Nommées par un acronyme, les SES ne nous disent pas qui elles sont, ce qu’elles contiennent, de quoi elles sont faites, à quoi elles servent. Un acronyme nécessite de connaître le développement des mots qu’il indique, dans un contexte donné. Il n’est clair que pour ceux qui savent sa signification. Parfois SES veut dire Section d’enseignement spécialisé.
Les sciences économiques et sociales ne sont pas une discipline universitaire. Au niveau du supérieur, elles se scindent en trois : économie, sociologie et politique.

Politique ne peut pas prétendre à la scientificité. Or, c’est tout de même depuis des siècles l’université qui légitime les disciplines. Quand on ne dit pas SES, on a tendance à dire « éco ». En effet, la discipline/filière SES vient historiquement d’une filière B, « économie ». L’autre raison, me semble-t-il, est que l’économie est formalisée, qu’elle contient des concepts spécifiques tandis que politique est à tout le monde par principe républicain et sociologie a l’air, au moins l’air, de pouvoir s’approprier facilement. En économie, on ne comprend pas tout du premier coup ; en sociologie, quand on découvre une notion, une idée ou une analyse, on comprend vite, ce n’est pas difficile. On perçoit facilement la sociologie comme une extension du « bon sens ». Il y a un savoir sociologique, certes, mais il ne nécessite pas réellement de prérequis. On se sent toujours à pied d’œuvre.

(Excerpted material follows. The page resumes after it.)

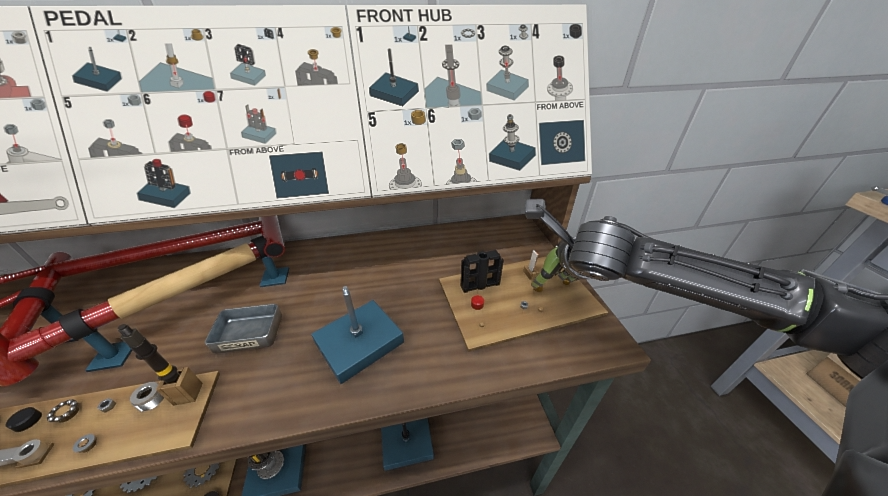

Malgré cette appellation « Sciences », les sciences économiques et sociales semblent fort peu scientifiques. Elles recherchent une solidité de leur logique interne et entretiennent un rapport à la réalité assez flou et indécis. Même si l’on admet que la science progresse par des débats et des polémiques, il est difficile d’admettre que tout soit en débat et en polémique. D’un autre côté d’une frontière épistémologique, les hommes créent des sciences dures, dont le modèle est sans doute la physique. On pourrait parler de « sciences tendres ». Tendre est un contraire de dur et les sciences sociales et sciences humaines supposent une certaine « tendresse » avec leurs objets, qui ne peuvent jamais être complètement objectivés ainsi qu’une certaine tendreté de leurs concepts, au sens de la tendreté du steak. Les concepts de l’économie et de la sociologie sont ainsi assez friables aux bords et flexibles au centre, c’est bien certain.

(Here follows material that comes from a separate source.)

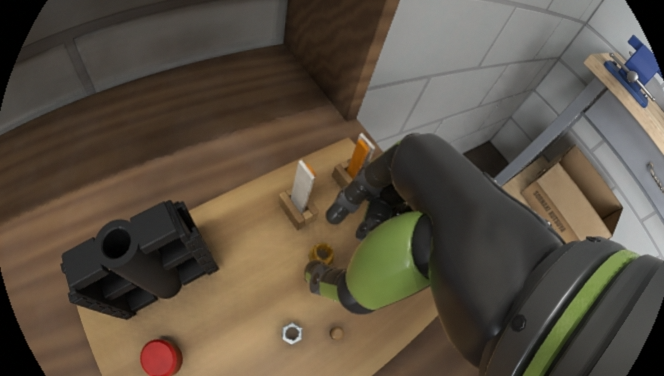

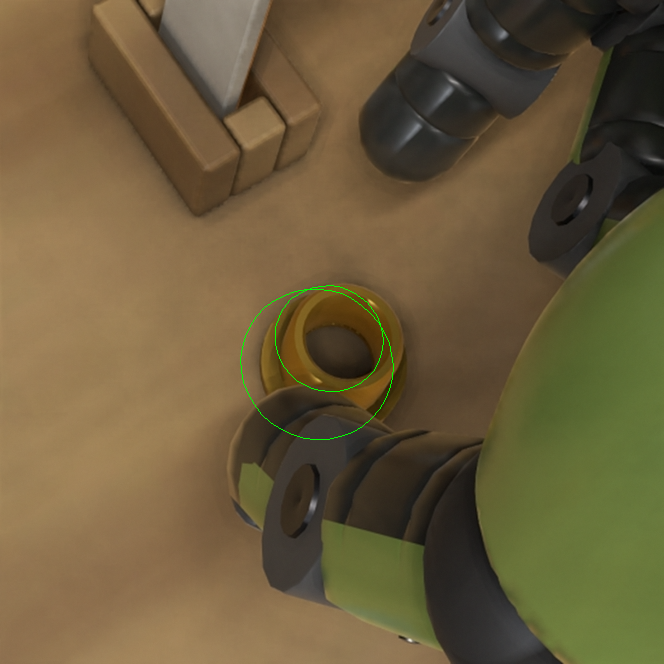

Ils s’accommodent mal de ce fait à l’institution scolaire qui préfère du sédimenté… Les manuels de SES doivent être refaits régulièrement. La marche du monde est telle qu’on ne peut plus apprendre l’économie en parlant de la lutte contre l’inflation comme on faisait dans les années 70.

À l’opposé des SES, l’économique et social est partout et le rôle d’éducation populaire de la radio, des journaux est immense. Un reportage du 20 h sur la fusion Suez-GDF par exemple est un petit cours de Sciences économiques et sociales. Les journaux sur papier ont des pages économie, société… elles n’ont pas de pages Histoire ou Mathématiques.
Cette discipline est caractérisée d’un côté par une invisibilité des fort peu scolaires SES dans la formation générale d’un jeune, et par une omniprésence de l’économique et social dans les mass-médias et dans la société, ce qui est bien normal puisque c’est le discours de la société sur elle-même.
Les SES sont comme le point aveugle de toute l’école, indispensable et cependant impensable. L’école a l’air de n’en pas vouloir. Elle veut enseigner du certain, de l’indiscutable. Tout se passe comme si l’école souhaitait que l’élève tire tout seul sa citoyenneté de son apprentissage, de la transmission des savoirs assurés… et qu’une discipline portant cette citoyenneté ne pouvait y trouver sa place.

Aurélien Péréol, Enseignant de sciences économiques et sociales.